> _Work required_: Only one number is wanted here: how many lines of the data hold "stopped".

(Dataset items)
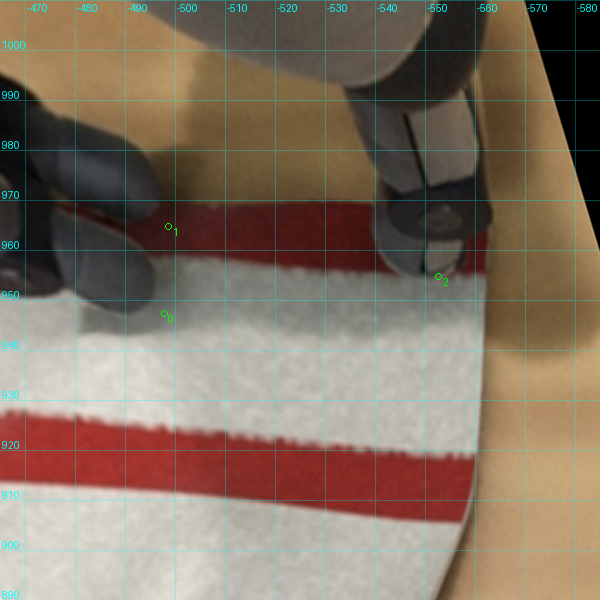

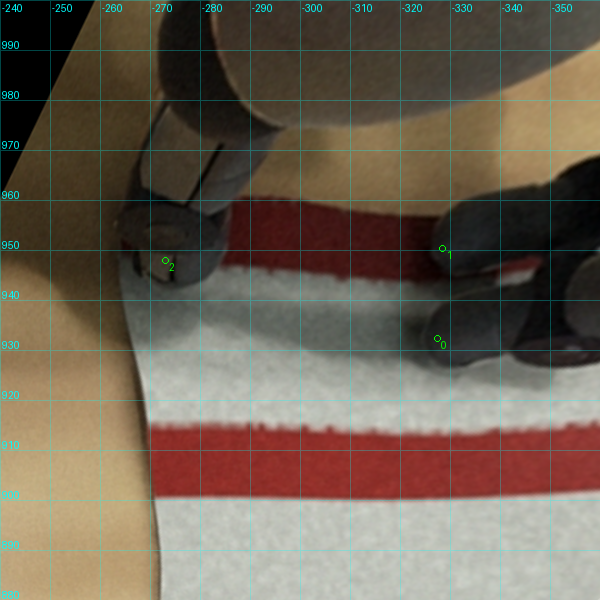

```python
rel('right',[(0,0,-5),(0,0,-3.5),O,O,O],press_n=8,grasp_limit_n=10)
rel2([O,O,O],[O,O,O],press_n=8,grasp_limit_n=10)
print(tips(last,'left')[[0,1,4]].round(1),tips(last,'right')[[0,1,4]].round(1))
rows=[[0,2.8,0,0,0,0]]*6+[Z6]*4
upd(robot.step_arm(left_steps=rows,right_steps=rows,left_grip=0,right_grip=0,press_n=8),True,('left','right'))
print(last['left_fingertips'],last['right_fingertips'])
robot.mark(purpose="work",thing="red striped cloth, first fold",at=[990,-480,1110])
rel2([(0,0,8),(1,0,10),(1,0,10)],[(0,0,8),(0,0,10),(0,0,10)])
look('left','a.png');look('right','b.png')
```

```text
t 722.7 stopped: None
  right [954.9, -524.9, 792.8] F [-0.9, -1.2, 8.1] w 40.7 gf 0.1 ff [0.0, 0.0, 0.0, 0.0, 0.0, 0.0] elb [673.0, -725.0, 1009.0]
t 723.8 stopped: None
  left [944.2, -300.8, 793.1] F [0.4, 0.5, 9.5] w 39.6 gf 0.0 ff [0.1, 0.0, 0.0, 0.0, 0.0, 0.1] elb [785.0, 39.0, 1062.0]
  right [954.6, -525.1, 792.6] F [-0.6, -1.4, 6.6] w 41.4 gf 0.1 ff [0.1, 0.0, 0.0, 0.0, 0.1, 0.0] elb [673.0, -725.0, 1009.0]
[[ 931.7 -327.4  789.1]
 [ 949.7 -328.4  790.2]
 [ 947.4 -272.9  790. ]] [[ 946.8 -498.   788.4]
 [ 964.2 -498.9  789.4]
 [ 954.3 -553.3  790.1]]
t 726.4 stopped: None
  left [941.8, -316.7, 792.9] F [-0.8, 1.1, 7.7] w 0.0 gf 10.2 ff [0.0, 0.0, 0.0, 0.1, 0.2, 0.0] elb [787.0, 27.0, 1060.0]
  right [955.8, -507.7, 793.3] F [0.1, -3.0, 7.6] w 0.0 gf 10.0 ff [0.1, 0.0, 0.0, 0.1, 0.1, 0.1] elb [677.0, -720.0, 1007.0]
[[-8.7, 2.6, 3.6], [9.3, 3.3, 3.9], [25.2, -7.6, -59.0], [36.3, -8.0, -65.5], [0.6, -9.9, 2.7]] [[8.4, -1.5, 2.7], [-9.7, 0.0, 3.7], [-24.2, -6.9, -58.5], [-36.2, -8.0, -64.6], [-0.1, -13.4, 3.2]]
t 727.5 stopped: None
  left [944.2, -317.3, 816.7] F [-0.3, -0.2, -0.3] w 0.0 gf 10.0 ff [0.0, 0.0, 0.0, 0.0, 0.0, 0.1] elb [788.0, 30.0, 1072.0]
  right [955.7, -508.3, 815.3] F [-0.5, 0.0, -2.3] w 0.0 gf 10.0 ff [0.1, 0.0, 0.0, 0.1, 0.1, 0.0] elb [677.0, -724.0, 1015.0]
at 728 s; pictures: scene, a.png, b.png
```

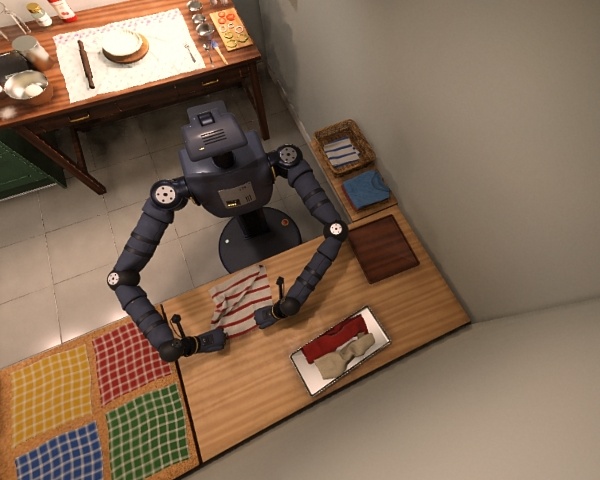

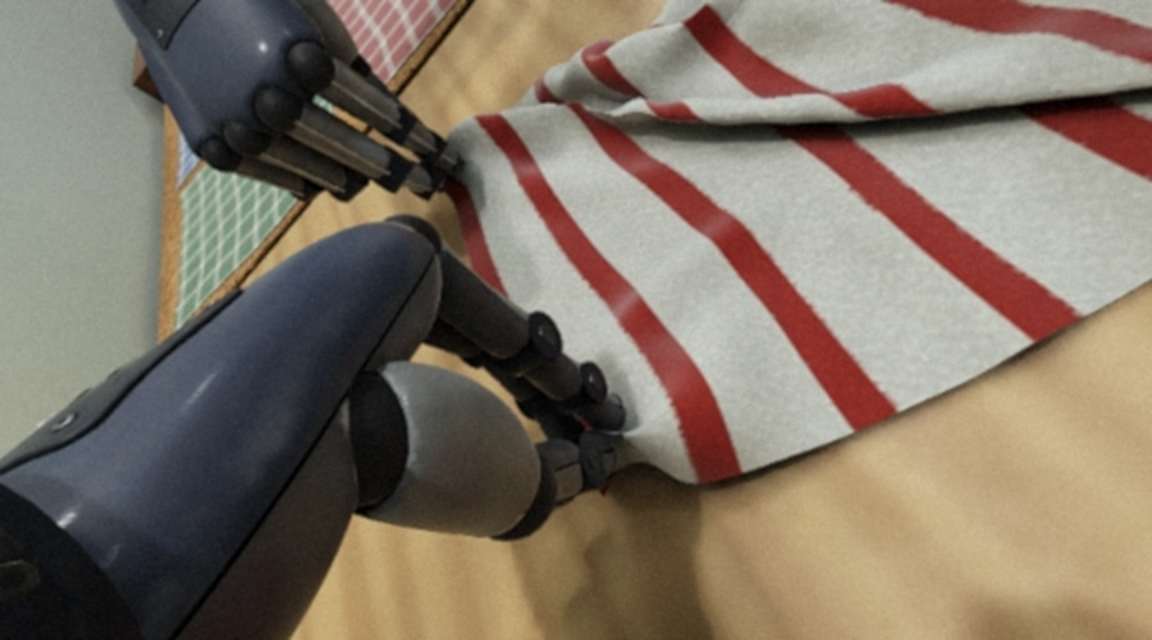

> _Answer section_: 4